However, if a secured asset can be sold smoothly without any opposition from the mortgagor/owner of such property, a lender may prefer to use SARFAESI action against such property.

  1. What happens in Bankruptcy?

An application for bankruptcy of a Personal Guarantor can be filed either by a creditor or by a Personal Guarantor itself if: (a) the NCLT rejects an application for initiation of insolvency against a Personal Guarantor; or (b) the NCLT rejects a repayment plan or it is not implemented fully. The NCLT passes a bankruptcy order against a Personal Guarantor within 14 days of receiving confirmation or nomination of a bankruptcy trustee. A bankruptcy trustee appointed by the NCLT is primarily responsible to investigate the affairs, and distribute the assets of a bankrupt. He submits a report to the committee of creditors of a Personal Guarantor after completing the distribution of assets. A bankrupt is discharged on either 1 year from bankruptcy commencement date or earlier if the committee of creditors so approve. The discharge order releases a bankrupt from all debt except court fines, damages for negligence, nuisance maintenance liability, student loans and any debt incurred by fraud or breach of trust.

 

  1. What if a Personal Guarantor tries to dispose of assets?

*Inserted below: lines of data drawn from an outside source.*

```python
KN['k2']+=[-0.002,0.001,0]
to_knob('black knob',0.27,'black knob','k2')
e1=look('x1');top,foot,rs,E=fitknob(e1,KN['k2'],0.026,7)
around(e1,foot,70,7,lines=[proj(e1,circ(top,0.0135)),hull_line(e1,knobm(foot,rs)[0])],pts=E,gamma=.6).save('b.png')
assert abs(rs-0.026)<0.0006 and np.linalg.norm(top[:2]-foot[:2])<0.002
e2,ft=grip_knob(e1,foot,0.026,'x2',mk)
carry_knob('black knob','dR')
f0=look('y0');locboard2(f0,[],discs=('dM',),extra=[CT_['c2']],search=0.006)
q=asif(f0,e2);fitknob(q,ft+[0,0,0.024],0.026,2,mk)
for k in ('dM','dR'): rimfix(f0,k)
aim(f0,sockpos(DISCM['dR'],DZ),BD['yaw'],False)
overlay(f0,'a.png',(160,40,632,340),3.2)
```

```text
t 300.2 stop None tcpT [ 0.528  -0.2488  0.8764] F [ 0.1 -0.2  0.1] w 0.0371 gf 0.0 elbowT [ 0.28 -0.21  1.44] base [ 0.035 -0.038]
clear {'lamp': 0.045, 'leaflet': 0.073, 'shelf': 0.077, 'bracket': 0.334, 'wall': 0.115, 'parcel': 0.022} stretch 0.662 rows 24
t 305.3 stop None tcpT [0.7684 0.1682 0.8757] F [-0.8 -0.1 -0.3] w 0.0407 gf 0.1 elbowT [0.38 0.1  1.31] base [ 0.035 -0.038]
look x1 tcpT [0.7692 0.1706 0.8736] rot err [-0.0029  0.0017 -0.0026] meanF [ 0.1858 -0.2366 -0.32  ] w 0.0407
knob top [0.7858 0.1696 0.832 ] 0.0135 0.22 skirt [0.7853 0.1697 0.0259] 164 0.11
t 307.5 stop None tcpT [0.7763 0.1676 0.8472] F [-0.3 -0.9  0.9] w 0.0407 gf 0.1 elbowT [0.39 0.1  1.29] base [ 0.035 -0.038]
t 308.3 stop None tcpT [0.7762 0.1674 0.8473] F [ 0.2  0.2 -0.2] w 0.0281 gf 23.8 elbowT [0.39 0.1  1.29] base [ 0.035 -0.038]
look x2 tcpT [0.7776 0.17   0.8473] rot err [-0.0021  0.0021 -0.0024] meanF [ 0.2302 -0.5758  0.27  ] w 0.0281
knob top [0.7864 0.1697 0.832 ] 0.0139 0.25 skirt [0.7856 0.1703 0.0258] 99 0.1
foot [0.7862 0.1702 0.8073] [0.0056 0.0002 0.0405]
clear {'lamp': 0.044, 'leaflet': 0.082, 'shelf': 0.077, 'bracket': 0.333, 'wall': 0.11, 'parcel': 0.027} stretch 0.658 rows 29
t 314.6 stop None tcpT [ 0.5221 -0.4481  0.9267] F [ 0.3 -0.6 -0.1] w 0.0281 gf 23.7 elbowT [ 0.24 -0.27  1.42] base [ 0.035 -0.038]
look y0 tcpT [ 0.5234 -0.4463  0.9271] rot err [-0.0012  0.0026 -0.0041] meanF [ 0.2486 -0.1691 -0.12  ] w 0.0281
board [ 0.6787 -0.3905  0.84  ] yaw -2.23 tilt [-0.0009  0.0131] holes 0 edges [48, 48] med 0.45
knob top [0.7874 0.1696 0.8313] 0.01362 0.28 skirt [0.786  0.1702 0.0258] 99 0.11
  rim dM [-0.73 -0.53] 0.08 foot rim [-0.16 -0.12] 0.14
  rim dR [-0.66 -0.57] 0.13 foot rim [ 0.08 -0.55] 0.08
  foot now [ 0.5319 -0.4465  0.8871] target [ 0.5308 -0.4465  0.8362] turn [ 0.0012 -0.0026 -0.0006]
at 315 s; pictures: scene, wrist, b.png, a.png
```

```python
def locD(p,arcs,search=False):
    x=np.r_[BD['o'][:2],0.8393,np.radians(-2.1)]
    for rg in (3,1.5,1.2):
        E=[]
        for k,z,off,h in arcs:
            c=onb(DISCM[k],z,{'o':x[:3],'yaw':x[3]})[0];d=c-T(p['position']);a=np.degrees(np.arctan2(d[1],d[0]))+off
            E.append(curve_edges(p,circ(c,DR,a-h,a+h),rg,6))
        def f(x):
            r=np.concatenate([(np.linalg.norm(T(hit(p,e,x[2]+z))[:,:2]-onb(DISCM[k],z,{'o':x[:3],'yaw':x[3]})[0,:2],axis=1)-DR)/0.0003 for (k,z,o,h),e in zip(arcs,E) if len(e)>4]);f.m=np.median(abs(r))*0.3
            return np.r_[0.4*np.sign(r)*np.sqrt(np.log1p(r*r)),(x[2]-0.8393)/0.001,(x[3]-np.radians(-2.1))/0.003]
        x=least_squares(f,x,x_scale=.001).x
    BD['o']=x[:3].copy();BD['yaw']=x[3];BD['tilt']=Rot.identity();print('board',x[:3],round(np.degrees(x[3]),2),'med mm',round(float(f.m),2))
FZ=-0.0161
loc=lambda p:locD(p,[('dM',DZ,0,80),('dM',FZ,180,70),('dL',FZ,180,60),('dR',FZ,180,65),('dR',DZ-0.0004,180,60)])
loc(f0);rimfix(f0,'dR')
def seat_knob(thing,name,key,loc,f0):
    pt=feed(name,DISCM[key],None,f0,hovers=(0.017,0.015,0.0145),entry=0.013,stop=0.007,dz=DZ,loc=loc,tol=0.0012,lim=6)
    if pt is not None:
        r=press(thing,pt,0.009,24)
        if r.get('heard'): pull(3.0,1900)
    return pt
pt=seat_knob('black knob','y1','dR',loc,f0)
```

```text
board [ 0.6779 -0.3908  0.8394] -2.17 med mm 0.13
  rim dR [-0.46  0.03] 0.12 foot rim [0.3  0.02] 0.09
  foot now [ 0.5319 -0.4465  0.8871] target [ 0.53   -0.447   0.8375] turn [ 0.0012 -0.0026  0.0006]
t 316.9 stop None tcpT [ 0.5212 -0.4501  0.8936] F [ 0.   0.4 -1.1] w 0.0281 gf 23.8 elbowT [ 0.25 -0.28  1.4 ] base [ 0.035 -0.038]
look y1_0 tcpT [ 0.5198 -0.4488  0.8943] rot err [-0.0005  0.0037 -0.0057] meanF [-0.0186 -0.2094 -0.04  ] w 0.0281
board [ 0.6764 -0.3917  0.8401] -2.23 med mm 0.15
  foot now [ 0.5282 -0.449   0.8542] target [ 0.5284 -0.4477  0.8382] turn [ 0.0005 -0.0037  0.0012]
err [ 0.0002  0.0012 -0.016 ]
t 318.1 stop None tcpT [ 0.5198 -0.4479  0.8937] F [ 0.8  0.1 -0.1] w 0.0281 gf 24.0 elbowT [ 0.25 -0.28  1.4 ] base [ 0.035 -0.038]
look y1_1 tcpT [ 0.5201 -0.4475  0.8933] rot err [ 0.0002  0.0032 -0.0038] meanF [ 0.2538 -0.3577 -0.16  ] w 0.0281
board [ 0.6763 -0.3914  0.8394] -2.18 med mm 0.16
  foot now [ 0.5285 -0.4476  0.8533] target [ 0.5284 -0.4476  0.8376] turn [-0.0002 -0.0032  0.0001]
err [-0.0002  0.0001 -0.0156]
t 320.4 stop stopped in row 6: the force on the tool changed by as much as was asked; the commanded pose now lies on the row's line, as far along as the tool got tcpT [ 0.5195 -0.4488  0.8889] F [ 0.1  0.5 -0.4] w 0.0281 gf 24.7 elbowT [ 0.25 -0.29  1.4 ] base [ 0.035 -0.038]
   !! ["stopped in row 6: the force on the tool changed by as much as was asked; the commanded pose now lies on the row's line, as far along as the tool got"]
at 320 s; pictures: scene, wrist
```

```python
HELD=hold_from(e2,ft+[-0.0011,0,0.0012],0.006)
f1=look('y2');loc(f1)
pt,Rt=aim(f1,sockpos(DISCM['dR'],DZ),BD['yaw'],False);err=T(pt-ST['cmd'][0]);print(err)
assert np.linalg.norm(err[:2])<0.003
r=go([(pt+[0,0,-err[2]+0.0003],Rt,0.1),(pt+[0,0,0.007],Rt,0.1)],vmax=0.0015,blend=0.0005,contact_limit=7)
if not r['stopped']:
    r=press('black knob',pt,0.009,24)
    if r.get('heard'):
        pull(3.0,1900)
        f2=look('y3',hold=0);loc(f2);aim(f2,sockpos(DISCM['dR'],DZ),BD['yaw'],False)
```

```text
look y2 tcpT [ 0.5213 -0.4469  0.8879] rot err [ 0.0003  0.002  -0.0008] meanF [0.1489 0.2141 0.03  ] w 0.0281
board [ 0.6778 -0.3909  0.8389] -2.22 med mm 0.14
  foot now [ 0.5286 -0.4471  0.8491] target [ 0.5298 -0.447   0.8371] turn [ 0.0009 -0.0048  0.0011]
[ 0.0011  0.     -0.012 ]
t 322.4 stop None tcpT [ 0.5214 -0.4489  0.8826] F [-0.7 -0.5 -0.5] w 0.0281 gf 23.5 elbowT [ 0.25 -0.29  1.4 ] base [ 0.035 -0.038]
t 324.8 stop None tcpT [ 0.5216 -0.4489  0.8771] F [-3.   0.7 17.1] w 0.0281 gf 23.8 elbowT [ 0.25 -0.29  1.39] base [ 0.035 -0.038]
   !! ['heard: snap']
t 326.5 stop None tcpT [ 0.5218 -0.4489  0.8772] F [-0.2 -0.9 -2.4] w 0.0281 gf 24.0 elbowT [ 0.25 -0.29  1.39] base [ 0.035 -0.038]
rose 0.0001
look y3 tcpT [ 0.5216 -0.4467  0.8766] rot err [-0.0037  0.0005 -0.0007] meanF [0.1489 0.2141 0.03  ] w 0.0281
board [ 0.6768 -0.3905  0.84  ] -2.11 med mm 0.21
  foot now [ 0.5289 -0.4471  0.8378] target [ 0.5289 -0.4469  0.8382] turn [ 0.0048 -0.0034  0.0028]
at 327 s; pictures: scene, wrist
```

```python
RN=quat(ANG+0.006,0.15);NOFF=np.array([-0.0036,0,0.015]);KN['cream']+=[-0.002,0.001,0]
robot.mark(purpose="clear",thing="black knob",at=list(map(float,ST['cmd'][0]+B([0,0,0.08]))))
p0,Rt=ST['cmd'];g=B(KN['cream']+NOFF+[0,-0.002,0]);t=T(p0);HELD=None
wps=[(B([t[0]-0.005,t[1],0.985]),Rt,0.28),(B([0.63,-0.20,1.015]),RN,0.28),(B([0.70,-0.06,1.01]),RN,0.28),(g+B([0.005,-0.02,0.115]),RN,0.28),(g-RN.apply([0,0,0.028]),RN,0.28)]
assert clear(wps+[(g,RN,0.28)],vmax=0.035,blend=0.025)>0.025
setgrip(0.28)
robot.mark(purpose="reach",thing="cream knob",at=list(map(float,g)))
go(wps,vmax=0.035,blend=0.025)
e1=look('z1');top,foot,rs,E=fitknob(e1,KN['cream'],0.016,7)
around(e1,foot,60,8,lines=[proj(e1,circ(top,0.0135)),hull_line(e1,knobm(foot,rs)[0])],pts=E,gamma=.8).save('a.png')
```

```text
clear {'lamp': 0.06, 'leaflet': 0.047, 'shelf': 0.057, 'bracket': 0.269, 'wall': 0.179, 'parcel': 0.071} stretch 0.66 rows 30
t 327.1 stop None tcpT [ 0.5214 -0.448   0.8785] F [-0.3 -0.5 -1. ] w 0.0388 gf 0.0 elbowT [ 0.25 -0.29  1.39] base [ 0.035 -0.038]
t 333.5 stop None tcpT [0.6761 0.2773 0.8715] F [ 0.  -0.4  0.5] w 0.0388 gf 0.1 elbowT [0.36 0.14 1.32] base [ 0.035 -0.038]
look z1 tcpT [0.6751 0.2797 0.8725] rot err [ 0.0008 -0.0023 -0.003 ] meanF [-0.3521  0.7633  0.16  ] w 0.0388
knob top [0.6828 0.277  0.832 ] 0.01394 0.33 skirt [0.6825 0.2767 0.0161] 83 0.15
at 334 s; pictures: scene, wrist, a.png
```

Any disposition of property by a bankrupt between the date of filing of bankruptcy application and bankruptcy commencement date will be void even if such property was acquired by a person before bankruptcy commencement date in good faith, for value and without notice of bankruptcy application. A bankruptcy trustee may also disclaim any unprofitable contract or any property which is unsaleable or not readily saleable. They can approach the NCLT for orders for (a) an undervalued transaction entered into by a bankrupt in the previous 2 years ending on the bankruptcy commencement date and if such transaction triggers bankruptcy process of the bankrupt; or (b) any preferential transaction entered into with any associate in the previous 2 years ending on the bankruptcy commencement date or the prior 6 months in any other case and if such transaction triggers bankruptcy process; or (c) exorbitant payments made in respect of a credit to the bankrupt or if a transaction is unconscionable and entered into by the bankrupt in the previous 2 years ending on the bankruptcy commencement date.

 

  1. Conclusion

The rules and regulations on insolvency and bankruptcy of a Personal Guarantor is a first step towards operationalizing personal insolvency under the Code and for holding promoters accountable for the debt pile up. There are several benefits; (i) it ensures that creditors do not have to go to multiple forums to recover their debt; (ii) it will yield better and more time bound results for lenders; (iii) the fear of bankrupt promoters not being able to travel abroad without prior permission together with the many disqualifications, is intended to inculcate a repayment culture and discipline amongst borrowers. Having said we envisage the practicalities of the issues that will arise will no doubt yield to multiple future amendments as well as burden the already over-worked NCLTs with an even higher case load. It is hoped that the impact and result of the new regime on promoter borrowers becomes visible soon.

 

[1] The estate of the insolvent was sold by a court appointed assignee or receiver under the Presidency Towns Insolvency Act, 1909 and the Provincial Insolvency Act 1920.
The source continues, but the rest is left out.